Monday 9 November 2009

How it all began (5 years ago today)

I had a reasonably uneventful first pregnancy - put on 4 stone, had hugely swollen ankles, high blood pressure and some protein in my wee. The baby was big for dates but this settled down. I was occassionally checked for pre-eclampsia but was reassured everything was okay. At no point was I concerned. Why would I be? I had no experience to draw on and lots of trust.

I was 4 days overdue and my blood pressure was rising so the midwife told me to pack my bag and in I went (still convinced I wasn't going to have a baby that day). I was induced and started having strong contractions very quickly. Labour started properly at 10pm. I was unaware there were concerns for the baby. According to my husband, I was too busy being terribly polite. However, the midwife had been unhappy with the CTG and had escalated this on several occassions to the registrar who initally thought the baby's heart rate was accelerating, noting some later decelerations with good signs off recovery. The senior registrar arrived at 2.30am. By 3.30am she told me they were going to prep me for theatre but nature took its own course and Monkey was delivered at 4.32am on the 9th November 2004.

The resus team were bleeped - I guess that's when I knew something was wrong. Perhaps I was a little slow on the uptake but the medical staff seemed just as shocked.
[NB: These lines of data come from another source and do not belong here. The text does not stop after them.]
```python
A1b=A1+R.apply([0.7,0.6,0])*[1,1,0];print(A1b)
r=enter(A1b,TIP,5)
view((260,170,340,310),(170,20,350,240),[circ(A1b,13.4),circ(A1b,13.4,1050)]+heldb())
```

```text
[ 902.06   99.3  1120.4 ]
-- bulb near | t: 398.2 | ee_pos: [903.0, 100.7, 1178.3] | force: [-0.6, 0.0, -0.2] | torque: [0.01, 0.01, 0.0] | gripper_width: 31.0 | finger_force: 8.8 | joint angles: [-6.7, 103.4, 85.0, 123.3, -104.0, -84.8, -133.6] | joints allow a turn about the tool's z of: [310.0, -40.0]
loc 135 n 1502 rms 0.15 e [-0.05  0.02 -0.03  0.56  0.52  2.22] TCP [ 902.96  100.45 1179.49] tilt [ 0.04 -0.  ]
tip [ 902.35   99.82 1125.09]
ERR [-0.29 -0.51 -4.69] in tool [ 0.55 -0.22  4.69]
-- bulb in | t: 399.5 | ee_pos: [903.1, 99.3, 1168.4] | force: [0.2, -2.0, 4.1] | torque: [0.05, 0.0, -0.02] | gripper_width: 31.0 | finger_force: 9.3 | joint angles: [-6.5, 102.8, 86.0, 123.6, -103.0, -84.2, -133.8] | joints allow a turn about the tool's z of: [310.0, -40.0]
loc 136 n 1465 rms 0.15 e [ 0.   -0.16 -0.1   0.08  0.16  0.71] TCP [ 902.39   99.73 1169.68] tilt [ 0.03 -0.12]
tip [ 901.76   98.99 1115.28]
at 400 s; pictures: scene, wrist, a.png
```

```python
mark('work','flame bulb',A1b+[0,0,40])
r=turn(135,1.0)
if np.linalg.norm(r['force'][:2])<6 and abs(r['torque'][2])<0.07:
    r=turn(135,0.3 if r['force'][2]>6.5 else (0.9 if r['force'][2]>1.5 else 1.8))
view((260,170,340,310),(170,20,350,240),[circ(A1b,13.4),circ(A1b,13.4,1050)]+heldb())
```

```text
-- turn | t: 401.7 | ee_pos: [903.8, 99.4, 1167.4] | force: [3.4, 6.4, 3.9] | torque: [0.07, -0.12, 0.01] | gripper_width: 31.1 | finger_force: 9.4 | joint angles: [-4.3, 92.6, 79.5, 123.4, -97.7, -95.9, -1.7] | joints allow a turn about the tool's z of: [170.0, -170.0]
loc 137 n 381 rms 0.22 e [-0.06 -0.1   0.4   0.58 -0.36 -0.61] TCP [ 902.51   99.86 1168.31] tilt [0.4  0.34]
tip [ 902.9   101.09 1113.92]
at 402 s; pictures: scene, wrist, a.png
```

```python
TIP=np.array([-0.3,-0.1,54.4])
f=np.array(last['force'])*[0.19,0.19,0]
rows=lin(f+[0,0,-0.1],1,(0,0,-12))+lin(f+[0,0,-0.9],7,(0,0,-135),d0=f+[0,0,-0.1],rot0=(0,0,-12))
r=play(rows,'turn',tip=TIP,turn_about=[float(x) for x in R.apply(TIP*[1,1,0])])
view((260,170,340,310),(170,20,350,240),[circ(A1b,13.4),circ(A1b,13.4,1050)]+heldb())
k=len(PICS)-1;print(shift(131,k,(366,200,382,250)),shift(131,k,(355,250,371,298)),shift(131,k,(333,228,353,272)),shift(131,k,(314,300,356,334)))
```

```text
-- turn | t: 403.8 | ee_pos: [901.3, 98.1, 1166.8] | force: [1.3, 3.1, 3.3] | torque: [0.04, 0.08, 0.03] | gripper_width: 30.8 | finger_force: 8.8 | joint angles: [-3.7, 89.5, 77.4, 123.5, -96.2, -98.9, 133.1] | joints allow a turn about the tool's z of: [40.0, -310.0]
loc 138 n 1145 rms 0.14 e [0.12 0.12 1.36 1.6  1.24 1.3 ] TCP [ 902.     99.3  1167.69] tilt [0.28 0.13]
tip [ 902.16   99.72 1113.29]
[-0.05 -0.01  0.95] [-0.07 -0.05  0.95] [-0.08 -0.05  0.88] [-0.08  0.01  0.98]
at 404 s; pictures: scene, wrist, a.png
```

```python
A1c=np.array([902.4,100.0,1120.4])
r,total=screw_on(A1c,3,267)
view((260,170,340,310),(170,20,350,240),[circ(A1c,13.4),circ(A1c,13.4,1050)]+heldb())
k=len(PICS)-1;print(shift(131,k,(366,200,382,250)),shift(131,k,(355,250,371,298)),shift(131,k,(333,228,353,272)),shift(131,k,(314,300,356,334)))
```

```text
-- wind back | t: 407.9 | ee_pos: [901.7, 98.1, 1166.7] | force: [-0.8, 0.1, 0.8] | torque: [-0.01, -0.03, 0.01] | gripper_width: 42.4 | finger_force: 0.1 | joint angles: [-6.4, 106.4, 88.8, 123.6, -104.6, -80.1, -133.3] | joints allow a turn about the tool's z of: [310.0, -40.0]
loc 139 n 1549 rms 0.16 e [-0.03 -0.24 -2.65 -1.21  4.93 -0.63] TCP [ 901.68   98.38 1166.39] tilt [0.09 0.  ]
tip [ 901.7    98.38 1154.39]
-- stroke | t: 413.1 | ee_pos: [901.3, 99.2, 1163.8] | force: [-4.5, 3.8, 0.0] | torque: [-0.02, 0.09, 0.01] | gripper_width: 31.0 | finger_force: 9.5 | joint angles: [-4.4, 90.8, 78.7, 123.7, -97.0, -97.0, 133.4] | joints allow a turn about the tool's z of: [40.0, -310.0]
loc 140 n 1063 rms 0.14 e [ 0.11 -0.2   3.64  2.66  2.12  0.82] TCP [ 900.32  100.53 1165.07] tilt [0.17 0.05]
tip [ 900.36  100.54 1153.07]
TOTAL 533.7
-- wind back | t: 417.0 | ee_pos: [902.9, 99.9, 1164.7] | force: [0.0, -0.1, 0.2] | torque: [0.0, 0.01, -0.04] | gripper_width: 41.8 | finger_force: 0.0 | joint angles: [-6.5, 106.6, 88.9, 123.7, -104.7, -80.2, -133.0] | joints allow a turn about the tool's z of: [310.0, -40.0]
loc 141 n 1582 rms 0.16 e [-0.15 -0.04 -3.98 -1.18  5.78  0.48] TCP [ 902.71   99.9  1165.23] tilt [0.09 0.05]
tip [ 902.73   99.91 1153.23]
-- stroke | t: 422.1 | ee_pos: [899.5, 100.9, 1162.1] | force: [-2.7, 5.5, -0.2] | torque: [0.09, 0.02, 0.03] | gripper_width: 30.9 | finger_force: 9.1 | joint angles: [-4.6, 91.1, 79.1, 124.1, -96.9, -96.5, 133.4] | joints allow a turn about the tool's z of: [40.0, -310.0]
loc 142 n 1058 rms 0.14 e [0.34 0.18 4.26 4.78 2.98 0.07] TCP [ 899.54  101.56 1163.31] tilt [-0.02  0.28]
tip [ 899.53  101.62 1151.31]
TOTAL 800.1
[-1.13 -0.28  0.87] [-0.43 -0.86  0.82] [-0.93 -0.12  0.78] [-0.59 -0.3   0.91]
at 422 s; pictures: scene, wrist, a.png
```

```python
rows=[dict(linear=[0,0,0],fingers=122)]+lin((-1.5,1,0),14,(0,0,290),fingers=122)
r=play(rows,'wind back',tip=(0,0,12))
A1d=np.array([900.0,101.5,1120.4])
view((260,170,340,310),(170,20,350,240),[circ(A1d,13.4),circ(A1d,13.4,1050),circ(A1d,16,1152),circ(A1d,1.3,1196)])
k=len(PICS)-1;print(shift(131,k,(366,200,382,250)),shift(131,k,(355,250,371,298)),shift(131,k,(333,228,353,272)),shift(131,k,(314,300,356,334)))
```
Thay handed my baby to me whilst we waited for them to arrive and I knew he wasn't okay but don't think I realised he wasn't breathing. I kissed him, and encouraged my husband to do the same, then handed him back. I think I realised how serious things were at that point as I didn't realise that 'he' was a 'he'. I asked the midwife and she said he was a boy and asked his name. Alex.

He went straight up to SCBU and we didn't know much for a while although someone bought us a photo. It was about 8.30am when someone came and told us how he was. Not good. He took his first gasp at 7 minutes, was on a ventilator and had been fitting continuously. We were told very early on that his brain could have been damaged but remained hopeful. I went home after two nights, my husband needed me and I couldn't stay on a maternity ward any longer without my baby beside me. We only lived 5 minutes from the hospital and I spent every waking moment there for the next 4 weeks.

And I fell in love.

Sunday 1 November 2009

To explain

Monkey was my first child. He had severe cerebral palsy as a result of a difficult birth. He died aged two and three quarters. I'd like this blog to tell the story of the impact he has had, and continues to have, on my life. I debated the blog name (is there a techie word for that?) long and hard - I don't want anyone who might read this (assuming anyone does) to think that Monkey's shadow is gloomy. It's not (I actually think it's pretty enlightening). Monkey's shadow is just the feeling I have that he is here with me somewhere; that we can't be completely separated. It's the thing that colours my world. My perspective, I suppose.